Q. 何で登場竜物は全員ヤンデレキチガイしかいないの?
  世界の人々の殆どが負け組なのに、勝ち組でなければ死んでもいいとかサイコパスでは?
  何もかも手に入るのが当然だと思っていて、そうならないから許せないとか、己惚れ屋ばかりだよね?

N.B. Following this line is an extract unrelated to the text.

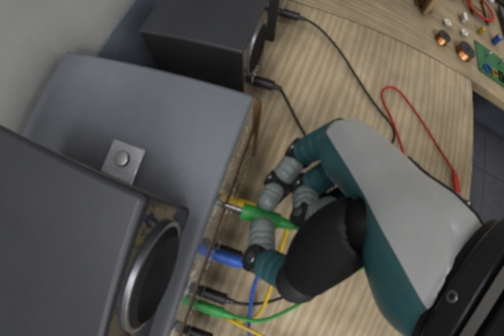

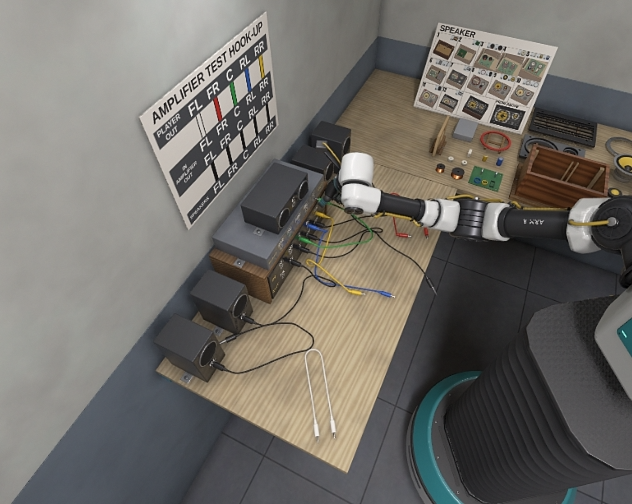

A. それは人間の価値観の話です。竜の価値観においてはちょっと個性が強い普通の竜々です。
  寧ろ、無自覚な道化を全うする竜達より、自覚ある道化を演じる竜の方が異常です。
  プライドが高すぎるのが正常な価値観の種族で、他者は全て皇族貴族で自分達だけ最下層にする状況を自ら作り出し、それを子孫代々まで甘んじて受け入れている時点で完全なサイコパスです。
  勝ち組で当たり前の価値観が蔓延する世界で、自ら敗者を選び受け入れるのは、ちょっとしたマッドが今でも好青年に見えるキチガイと言えるでしょう。








ホーリービーフ教

A5ビーフは神具。
尚、神具は食べるもの。
この宗教は草食系男子には肩身の狭い宗教故に滅びました。
運動せずに食べ続ける信者がいたことも、滅びた遠因となっています。
現在は一部がスーパーホーリービーフ教として存続されていますが、その理念は肉だけに限らず「いっぱい食べる君が好き」と常に神様は言っているという、肉を愛した創立者の理念とは異なるものになっています。


女勇者のママ
その意志と環境があれば英雄になり得た人類の最高傑作の1つ。
仮に戦士として鍛えられていれば、当代最強の英傑として人類間の戦争に勝ち続け、国家を大きく統一する事も出来たが、父親の方針でお姫様として過保護に育てられた。
そもそも竜に対して全面戦争すれば、娘を竜から取り返せる可能性が少しでもあると信じられるだけの自負があった時点で、領主一族自体が異常なハイスペック。